Joint approaches to dealing with the regional dilemmas posed by accession have so far been limited. The question of visa regimes is frequently discussed in CEE parliamentary debates and the media, but multilateral cooperation between the applicants has so far been largely informal. Although both Hungarian and Polish leaders have made rhetorical commitments not to introduce visa requirements for Ukrainians before joining the EU, multilateral cooperation in this area remains very limited. The Czech Republic, Hungary, Poland and Slovakia have started discussing it under Visegrád Cooperation, but most negotiation on the issue has been done bilaterally between each country and the EU. At a recent summit between the Visegrád leaders to discuss the impact of Schengen borders (on 16 October 1999), a common concern was relations with Ukraine, and the need to maintain good relations with Kyiv while tackling organised crime along the Ukrainian border.[67] However, such discussions have not yet resulted in institutionalised coordination of border policies or a united position on EU demands.  

Towards a 'neighbourhood policy' for Europe: future directions for border policies within a regional strategy.

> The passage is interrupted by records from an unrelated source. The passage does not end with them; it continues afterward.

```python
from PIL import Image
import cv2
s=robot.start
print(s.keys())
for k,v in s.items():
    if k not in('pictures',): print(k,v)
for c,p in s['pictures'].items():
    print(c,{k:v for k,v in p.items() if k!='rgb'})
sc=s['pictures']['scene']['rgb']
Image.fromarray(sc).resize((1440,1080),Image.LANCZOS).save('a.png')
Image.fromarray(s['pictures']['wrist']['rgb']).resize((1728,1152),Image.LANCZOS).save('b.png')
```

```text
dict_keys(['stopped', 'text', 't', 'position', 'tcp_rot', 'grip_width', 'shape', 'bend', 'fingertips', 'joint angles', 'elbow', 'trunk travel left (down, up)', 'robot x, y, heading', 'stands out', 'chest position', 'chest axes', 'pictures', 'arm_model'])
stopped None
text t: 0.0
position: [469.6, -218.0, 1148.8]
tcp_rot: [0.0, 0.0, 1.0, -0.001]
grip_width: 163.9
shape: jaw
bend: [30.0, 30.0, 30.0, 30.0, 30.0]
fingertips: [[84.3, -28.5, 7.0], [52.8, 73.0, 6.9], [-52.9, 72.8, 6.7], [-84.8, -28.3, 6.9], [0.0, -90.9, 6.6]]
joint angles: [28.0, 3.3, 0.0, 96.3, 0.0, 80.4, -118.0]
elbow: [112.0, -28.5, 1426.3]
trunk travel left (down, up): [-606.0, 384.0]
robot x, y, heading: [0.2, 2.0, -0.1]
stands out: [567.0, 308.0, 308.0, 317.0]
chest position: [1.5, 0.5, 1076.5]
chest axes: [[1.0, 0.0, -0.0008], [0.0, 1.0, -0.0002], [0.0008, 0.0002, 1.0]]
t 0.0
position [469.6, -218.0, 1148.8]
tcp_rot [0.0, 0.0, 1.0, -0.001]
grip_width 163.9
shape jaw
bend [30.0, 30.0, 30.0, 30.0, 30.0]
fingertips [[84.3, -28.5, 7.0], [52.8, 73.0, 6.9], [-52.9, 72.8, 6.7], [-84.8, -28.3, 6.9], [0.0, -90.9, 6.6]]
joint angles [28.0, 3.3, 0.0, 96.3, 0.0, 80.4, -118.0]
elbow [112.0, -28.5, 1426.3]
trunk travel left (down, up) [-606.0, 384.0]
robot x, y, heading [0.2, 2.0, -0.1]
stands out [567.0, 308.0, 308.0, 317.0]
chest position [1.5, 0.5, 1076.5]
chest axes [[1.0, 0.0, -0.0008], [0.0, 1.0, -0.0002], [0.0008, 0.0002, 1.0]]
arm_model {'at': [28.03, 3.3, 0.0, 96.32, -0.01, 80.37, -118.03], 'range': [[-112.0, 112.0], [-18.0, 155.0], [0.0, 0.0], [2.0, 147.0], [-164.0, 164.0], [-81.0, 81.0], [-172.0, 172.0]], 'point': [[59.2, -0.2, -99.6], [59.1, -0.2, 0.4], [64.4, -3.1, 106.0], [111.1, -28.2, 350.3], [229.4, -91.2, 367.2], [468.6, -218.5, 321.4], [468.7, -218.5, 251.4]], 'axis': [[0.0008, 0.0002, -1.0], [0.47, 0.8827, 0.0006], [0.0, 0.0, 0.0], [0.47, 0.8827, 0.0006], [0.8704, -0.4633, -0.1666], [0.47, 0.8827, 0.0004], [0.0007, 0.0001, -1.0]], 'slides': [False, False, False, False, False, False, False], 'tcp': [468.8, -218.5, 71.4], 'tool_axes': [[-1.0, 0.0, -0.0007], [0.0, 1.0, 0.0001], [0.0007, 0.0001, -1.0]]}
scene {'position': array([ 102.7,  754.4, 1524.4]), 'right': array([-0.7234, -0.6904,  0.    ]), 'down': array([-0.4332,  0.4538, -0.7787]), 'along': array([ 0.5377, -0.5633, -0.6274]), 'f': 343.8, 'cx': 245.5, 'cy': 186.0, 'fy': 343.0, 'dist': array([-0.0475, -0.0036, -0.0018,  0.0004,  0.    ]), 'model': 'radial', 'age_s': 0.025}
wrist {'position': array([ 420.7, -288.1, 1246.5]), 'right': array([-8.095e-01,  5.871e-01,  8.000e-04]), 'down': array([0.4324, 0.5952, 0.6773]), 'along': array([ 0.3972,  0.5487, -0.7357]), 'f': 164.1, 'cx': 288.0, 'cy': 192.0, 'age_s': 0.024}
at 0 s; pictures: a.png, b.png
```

‘Following the current enlargement process, some future EU Member States will share an external border with Ukraine. The enlargement of the Union will further enhance economic dynamism and political stability in the region, thus increasing the possibilities for cooperation with Ukraine.’ Presidency Conclusions, Helsinki European Council, 10-11 December 1999.

‘The EU is replacing the Iron Curtain with a paper curtain across Europe.’ Kuchma, President of Ukraine, Baltic-Black Sea Cooperation Conference, Yalta, 10-11 September 1999.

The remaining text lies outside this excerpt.